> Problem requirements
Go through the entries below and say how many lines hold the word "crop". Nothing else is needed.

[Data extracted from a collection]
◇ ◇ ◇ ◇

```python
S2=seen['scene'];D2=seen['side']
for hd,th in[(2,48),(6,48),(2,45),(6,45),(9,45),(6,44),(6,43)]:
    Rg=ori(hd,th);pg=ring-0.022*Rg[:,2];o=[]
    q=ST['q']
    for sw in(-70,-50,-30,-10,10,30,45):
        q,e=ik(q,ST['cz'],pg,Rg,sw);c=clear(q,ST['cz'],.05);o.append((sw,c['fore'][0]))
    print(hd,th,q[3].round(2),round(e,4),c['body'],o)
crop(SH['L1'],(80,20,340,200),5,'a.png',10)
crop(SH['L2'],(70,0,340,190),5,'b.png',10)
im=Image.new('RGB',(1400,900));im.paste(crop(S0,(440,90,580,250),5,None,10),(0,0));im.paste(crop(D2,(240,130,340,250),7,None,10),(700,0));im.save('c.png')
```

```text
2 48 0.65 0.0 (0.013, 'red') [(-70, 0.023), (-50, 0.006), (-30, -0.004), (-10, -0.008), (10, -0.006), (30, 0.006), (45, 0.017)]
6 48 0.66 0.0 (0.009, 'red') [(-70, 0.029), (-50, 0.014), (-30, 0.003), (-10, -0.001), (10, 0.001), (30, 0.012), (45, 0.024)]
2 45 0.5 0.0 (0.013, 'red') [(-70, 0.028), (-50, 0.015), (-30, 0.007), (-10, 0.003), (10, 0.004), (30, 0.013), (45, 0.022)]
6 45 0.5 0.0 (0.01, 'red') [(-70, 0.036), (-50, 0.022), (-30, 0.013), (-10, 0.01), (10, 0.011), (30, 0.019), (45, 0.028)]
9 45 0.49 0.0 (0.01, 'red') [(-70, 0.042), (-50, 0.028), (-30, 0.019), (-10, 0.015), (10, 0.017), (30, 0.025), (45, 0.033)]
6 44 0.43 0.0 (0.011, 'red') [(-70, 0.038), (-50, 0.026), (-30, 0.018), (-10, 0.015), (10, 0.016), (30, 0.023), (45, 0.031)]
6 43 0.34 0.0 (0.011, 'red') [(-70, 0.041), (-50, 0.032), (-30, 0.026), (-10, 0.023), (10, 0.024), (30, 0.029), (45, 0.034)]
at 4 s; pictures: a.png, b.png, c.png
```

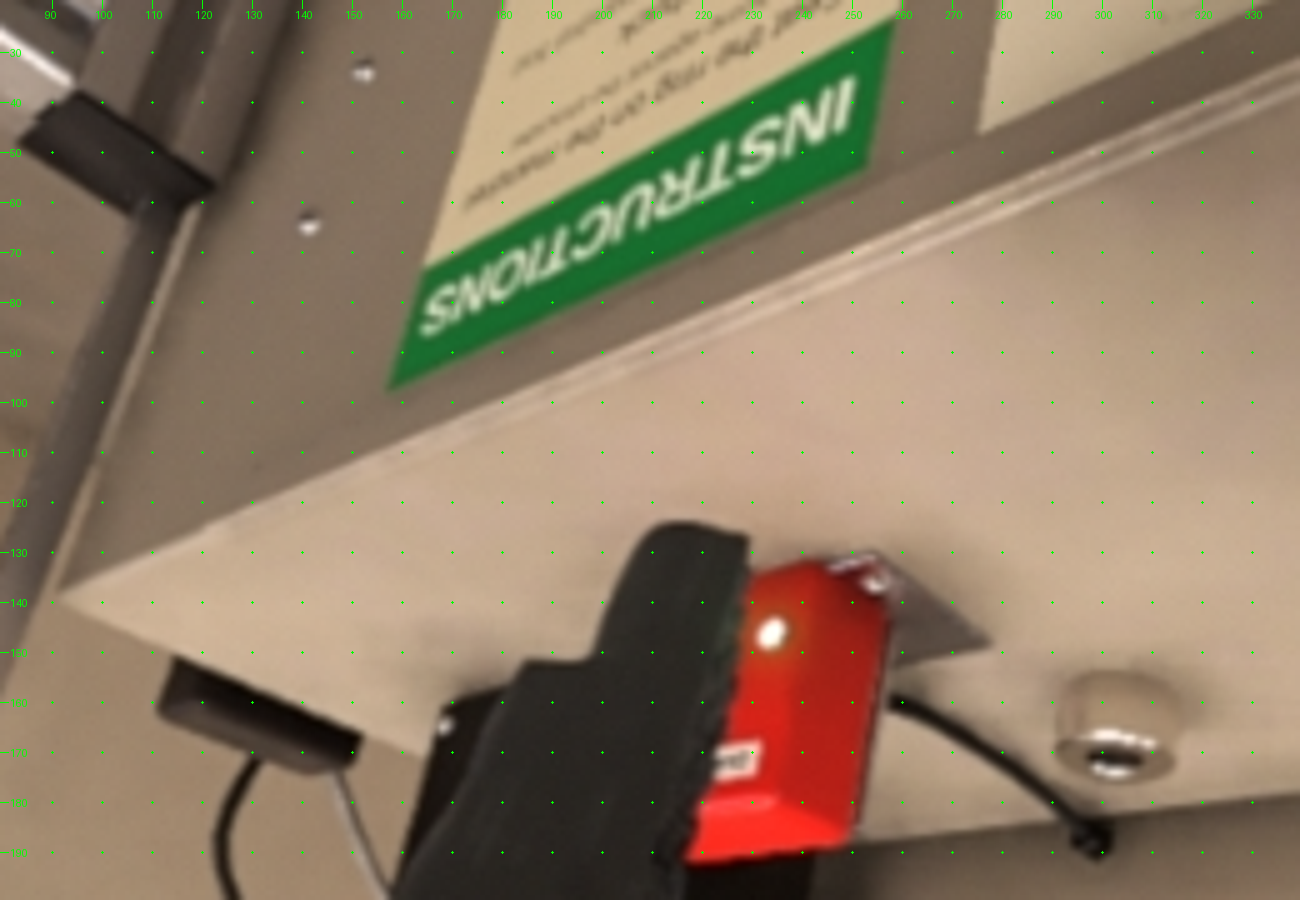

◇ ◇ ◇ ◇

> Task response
3